Bill Buckner: Dignity & Grace

by Mark Jent

When he debuted in 1969 at 19 years old he was the 4th youngest player in the league. When he retired in 1990 at 40 years old he was the 5th oldest player in baseball.

His 22 year career spanned four decades and he is only one of five players to have played in the 60s, 70s, 80s and 90s. (Albeit he only played one game and had one at bat as a rookie in ‘69.)

Only Pete Rose had more base hits in the 70s and 80s.

His 2,715 career hits are more than Hall of Famers Ted Williams, Ernie Banks, Jimmie Foxx, Reggie Jackson, Billy Williams, Frank Thomas, Ozzie Smith and Mickey Mantle, just to name a few.

He currently ranks 66th all-time in hits, which means only 0.003% of the nearly 20,000 total major leaguers in baseball history are ahead of him.

In April 1974 while playing left field for the Dodgers in Atlanta at the old Fulton County Stadium, this man raced back to the wall and looked up just at Hank Aaron’s record breaking 715th homerun sailed over his head to break Babe Ruth’s record.

He won the NL batting title in 1980, made the NL All-Star team in 1981, won NL Player of the Week honors five times, twice led the league in doubles and played in two World Series.

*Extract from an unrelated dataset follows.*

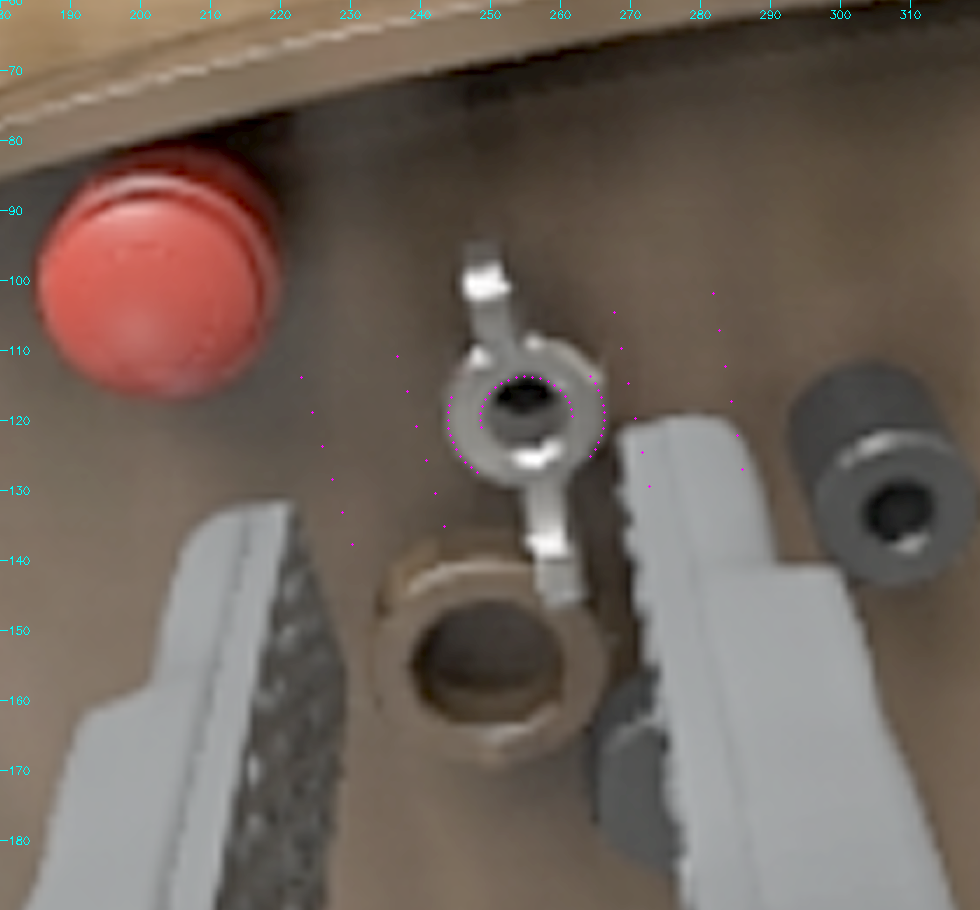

He never struck out 40 times in a single season. He had nearly as many career walks (450) as he did strikeouts (453), something that is unthinkable in today’s game.

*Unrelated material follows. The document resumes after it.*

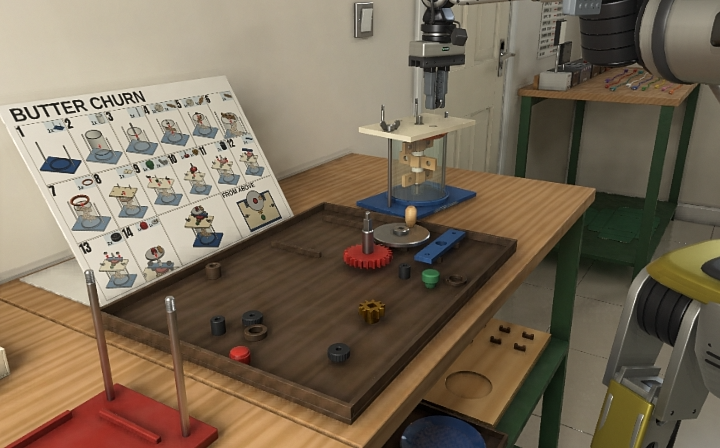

He never struck out three times in a game. Ever. He played in 2,517 games, which ranks 55th all-time.

This is the fascinating career of Bill Buckner. He passed away on Monday at the age of 69 from dementia. It is unfortunate that his career is often defined by a single play – a ball rolling through his legs at a crucial time.  Though he does not have a plaque in Cooperstown and his number is not retired by any of the five teams for which he played, Bill Buckner was a really good baseball player.

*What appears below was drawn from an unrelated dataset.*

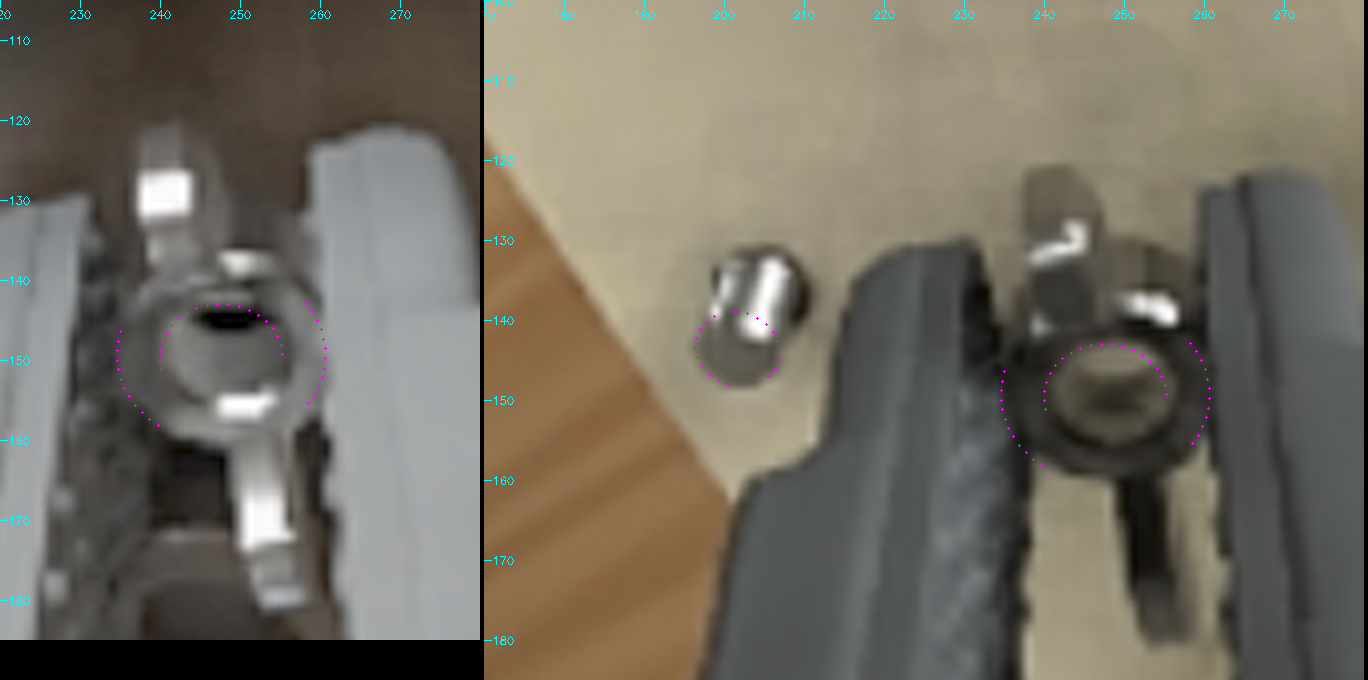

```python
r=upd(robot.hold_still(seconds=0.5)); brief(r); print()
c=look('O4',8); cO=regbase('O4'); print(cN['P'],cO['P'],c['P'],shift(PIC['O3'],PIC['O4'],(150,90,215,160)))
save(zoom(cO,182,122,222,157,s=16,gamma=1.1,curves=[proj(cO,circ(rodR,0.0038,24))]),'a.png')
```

Numerous thoughts flooded my baseball memory bank when I heard of his passing.  The first was of seeing him last year at spring training in Arizona. He was meeting fans and signing autographs at the Cubs’ Sloan Park on behalf of the Fergie Jenkins Foundation.  My second memory was from January 2013 when I first had the opportunity to meet him at the Nashville Old Timer’s Banquet. As the keynote speaker, he stood before the crowd of 500 people and told his career defining story from 26 years prior with dignity and grace.

A few Bill Buckner signed items from my collection. (1) a 1974 Sports Ilustrated highlighting the World Series between Buckner’s Dodgers and the Oakland A’s. Buckner is in the lower right sliding into second base. Also signed are Steve Yeager (upper left) and Rollie Fingers (upper right). (2) an autographed ball inscribed “1980 NL Batting Title” along with “2,715 hits.” (3) a signed ’87 Topps.

I was then hit by another thought, in an odd kind of way, Bill Buckner was one reason I fell in love with baseball. It was October 1986, I was 9 years old and in the 3rd grade. In our family’s pre-cable days, our evening watching options were limited to the five channels on our television set. Though I had played a couple of years of baseball, I had yet to watch Major League Baseball or buy a pack of baseball cards.  It was on one of those cool October evenings when someone in my family turned on channel 4 and left it tuned to the local NBC affiliate that my brother Jason and I began watching the World Series between the Boston Red Sox and the New York Mets. As kids, we felt it necessary to pick a team, so we chose the Mets.  The Mets had a phenomenal young pitcher in Dwight Gooden, a future Hall of Fame catcher in Gary Carter and a star right fielder in Darryl Strawberry, though as a novice, they were all new to me. Night after night our parents let us stay up far past our bedtimes to watch the end of each game.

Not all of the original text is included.